As Net Neutrality vote looms, critics cite importance of 'free, open internet'

SAN FRANCISCO (KGO) -- The FCC is just hours away from voting to repeal landmark net neutrality rules established under President Obama. Critics say at stake is "a free and open internet."

RELATED: Silicon Valley giants oppose FCC plan to repeal net neutrality

Despite public outcry, there appear to be enough votes to repeal so-called net neutrality which would be a huge victory for the Trump-appointed FCC chair who has long been a champion of shedding regulations.

Three out of five FCC commissioners have said they will vote to revoke rules the rules that most Americans support, but big telecom companies hate.

Which means if the vote goes as expected, companies like AT&T and Comcast will be allowed to block or slow internet traffic.

"So you're not going to see anything right away, obviously," said Jeremy Gillula, a senior staff technologist at the Electric Frontier Foundation. "It's not like tomorrow a switch is going to flip."

He says eventually, the repeal of net neutrality will affect just about everyone, from companies to consumers.

RELATED: What is net neutrality?

"You might see your internet provider say, 'If you want to access Facebook, we're going to charge you extra to access Facebook' or 'If you want to access social media, in general, it's going to cost extra,'" said Gillula.

FCC Chair Ajit Pai, a former lawyer for Verizon, is spearheading the repeal and calls the criticism against his plan, "hysteria."

In a tweet, Pai said the FCC is closing the digital divide through more investment in high-speed infrastructure.

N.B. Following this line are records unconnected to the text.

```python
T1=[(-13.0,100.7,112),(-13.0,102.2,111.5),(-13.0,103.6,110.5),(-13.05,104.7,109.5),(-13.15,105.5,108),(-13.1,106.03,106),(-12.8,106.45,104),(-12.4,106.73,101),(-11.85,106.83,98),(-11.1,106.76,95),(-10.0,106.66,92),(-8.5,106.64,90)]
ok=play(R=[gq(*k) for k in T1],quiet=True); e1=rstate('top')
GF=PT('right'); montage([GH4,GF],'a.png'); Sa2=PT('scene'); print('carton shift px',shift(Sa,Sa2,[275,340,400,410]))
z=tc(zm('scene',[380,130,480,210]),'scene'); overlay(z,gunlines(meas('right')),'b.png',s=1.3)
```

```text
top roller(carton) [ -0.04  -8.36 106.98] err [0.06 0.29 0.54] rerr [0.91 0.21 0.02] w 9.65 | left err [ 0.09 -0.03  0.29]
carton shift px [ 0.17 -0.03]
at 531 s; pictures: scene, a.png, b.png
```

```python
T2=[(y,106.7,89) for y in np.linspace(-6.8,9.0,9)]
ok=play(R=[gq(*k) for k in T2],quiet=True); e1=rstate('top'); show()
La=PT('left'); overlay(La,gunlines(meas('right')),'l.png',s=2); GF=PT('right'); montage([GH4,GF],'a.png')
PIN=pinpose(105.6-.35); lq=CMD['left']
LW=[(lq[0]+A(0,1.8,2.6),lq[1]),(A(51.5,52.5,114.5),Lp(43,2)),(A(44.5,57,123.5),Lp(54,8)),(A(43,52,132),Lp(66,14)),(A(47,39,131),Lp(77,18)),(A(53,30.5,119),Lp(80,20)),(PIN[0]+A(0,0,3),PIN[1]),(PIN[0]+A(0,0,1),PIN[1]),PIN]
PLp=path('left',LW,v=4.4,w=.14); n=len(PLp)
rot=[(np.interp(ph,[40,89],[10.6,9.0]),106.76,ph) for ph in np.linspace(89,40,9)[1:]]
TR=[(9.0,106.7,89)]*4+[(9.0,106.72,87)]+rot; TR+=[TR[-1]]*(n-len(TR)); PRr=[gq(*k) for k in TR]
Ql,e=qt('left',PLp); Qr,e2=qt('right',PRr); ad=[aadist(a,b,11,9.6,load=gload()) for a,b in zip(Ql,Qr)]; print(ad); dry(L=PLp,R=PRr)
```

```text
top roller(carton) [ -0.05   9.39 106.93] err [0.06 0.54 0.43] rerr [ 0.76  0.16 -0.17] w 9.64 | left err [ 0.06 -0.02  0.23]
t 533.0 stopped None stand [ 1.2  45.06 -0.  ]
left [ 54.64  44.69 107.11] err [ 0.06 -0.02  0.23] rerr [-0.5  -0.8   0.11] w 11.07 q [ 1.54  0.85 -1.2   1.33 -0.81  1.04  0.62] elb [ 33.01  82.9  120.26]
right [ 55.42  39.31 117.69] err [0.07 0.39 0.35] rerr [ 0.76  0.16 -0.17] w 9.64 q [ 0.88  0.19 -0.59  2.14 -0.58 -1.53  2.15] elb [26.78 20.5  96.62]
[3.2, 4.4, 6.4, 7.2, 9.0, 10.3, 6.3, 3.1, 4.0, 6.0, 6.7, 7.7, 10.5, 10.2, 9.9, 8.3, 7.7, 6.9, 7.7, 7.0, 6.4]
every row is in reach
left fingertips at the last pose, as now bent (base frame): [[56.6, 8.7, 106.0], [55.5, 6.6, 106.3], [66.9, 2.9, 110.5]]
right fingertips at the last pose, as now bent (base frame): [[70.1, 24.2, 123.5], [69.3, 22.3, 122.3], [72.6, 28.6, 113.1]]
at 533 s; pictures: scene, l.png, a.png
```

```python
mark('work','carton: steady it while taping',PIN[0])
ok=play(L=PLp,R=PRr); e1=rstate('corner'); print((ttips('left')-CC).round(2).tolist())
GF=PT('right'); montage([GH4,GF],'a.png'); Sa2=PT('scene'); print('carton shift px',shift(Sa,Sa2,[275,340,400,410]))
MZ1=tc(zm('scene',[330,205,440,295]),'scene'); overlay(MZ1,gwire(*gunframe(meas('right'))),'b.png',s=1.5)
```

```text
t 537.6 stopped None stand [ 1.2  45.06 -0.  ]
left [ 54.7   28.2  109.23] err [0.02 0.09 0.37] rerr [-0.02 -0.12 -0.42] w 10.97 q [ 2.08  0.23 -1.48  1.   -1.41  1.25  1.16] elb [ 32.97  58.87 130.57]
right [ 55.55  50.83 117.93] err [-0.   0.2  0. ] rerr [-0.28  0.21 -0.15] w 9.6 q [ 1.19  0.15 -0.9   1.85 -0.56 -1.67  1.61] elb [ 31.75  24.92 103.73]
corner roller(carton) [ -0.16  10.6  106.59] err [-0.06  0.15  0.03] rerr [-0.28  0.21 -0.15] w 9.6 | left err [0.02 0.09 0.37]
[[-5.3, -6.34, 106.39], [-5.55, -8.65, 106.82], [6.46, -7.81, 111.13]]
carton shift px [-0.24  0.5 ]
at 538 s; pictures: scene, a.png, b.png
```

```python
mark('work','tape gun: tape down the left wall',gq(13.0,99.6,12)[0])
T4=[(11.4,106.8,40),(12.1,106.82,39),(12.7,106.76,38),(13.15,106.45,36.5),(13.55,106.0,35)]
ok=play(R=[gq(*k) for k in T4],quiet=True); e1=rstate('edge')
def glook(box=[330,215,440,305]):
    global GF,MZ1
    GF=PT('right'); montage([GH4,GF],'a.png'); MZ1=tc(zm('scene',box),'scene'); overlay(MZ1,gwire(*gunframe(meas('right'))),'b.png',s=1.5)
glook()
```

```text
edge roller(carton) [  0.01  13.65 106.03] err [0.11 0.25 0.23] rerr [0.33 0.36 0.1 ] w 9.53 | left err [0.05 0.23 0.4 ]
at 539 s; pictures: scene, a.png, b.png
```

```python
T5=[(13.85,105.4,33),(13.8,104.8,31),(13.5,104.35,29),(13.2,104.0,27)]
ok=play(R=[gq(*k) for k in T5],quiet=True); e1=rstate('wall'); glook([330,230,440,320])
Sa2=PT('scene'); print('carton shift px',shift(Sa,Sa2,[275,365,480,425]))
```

But internet and phone service provider Sonic isn't buying it. The Santa Rosa-based company says it won't be taking advantage of the expected rule changes.

"That's philosophically against what we stand for. We have always had a free and open internet. We will always have a free and open internet. That is something we fundamentally believe in, said Tara Sharp, Sonic's head of marketing.

Protests are expected before Thursday's vote and if the vote goes down as expected, a number of organizations have promised to sue.